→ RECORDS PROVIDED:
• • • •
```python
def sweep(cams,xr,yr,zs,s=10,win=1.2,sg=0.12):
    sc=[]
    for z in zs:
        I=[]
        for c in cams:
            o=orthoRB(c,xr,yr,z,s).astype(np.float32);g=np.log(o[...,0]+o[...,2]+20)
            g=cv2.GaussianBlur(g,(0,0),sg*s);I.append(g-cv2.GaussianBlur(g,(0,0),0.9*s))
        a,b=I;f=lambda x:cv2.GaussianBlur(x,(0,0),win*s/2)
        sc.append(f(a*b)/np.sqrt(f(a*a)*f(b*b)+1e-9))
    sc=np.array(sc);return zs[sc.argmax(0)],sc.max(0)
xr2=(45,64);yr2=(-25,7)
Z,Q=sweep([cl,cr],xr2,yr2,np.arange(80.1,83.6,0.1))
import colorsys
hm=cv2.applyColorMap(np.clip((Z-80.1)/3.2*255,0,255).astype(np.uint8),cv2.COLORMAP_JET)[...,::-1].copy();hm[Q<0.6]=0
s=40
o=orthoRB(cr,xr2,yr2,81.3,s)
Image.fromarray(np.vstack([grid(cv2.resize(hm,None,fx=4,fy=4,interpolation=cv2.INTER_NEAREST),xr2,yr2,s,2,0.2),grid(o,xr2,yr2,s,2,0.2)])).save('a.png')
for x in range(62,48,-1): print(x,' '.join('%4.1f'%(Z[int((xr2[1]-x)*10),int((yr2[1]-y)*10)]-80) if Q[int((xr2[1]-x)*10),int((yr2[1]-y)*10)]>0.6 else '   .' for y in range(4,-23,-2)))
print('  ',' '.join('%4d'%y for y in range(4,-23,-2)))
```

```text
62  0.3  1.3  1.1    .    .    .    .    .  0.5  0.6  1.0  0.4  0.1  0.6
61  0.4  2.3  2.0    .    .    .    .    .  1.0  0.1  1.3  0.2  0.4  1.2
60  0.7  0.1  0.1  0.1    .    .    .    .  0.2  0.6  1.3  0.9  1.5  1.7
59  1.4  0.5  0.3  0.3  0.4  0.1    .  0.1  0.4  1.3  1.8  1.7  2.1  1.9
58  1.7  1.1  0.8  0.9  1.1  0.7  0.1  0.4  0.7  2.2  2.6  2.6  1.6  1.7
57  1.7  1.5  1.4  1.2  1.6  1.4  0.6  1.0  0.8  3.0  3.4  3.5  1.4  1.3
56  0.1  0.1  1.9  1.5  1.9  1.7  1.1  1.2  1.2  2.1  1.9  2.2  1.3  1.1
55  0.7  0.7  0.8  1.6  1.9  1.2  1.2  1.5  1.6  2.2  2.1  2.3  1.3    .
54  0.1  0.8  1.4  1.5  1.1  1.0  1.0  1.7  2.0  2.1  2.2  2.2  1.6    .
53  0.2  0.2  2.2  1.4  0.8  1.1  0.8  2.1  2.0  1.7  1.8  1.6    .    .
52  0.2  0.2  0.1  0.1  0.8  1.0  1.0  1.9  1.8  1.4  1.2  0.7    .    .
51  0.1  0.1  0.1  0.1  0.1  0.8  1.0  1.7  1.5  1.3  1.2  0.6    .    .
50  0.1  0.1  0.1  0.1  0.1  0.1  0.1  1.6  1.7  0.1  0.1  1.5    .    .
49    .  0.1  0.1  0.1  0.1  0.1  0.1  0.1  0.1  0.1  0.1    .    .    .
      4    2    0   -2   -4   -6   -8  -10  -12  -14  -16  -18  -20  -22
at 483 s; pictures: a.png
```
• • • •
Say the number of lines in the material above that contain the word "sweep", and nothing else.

2